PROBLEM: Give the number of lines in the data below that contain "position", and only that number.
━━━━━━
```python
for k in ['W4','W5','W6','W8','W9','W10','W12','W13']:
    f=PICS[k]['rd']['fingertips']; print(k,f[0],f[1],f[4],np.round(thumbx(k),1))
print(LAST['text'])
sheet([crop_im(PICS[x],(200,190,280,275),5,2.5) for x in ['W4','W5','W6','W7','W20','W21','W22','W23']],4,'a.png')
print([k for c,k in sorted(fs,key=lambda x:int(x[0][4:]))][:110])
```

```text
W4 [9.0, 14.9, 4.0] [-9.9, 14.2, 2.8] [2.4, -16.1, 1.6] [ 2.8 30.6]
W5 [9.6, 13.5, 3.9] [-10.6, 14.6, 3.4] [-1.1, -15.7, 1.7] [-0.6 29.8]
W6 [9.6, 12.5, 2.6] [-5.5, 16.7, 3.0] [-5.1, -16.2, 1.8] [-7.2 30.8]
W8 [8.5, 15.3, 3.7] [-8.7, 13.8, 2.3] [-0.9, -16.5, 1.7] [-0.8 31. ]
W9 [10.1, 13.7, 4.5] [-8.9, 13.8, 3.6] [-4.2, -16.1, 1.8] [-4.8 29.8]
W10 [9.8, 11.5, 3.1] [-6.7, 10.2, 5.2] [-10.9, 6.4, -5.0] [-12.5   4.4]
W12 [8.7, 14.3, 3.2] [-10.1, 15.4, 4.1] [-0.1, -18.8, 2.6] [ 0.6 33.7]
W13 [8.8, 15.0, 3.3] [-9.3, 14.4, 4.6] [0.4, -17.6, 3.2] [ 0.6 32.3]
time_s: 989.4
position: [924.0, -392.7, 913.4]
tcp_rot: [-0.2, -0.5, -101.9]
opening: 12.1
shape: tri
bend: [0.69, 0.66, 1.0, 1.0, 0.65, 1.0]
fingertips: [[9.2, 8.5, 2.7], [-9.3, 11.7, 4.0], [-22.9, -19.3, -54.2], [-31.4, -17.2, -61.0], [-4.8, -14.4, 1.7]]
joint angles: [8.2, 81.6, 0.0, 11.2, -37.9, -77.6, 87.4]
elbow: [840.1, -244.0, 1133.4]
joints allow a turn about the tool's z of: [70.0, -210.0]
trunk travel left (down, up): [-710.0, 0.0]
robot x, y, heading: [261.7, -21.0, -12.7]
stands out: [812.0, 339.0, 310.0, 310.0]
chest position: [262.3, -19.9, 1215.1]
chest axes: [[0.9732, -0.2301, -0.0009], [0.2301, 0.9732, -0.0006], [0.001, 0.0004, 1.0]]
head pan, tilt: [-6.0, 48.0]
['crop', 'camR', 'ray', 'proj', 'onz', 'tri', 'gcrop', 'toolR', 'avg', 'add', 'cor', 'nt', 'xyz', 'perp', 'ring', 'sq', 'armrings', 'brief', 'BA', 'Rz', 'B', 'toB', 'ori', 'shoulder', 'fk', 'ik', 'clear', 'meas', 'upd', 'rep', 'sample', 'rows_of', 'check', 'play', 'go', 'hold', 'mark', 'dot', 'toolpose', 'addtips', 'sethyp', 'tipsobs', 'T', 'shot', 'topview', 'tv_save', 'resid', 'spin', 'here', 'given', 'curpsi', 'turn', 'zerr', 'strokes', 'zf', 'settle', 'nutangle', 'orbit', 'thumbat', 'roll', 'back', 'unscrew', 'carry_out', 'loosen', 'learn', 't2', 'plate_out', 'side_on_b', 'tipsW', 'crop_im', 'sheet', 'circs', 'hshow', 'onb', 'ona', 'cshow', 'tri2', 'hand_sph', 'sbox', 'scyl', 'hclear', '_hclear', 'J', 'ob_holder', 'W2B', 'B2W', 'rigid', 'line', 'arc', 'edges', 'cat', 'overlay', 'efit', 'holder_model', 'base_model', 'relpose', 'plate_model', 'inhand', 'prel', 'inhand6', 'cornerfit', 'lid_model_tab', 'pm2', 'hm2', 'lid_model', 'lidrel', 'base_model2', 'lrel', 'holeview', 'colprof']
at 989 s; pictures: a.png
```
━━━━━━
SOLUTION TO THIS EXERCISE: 2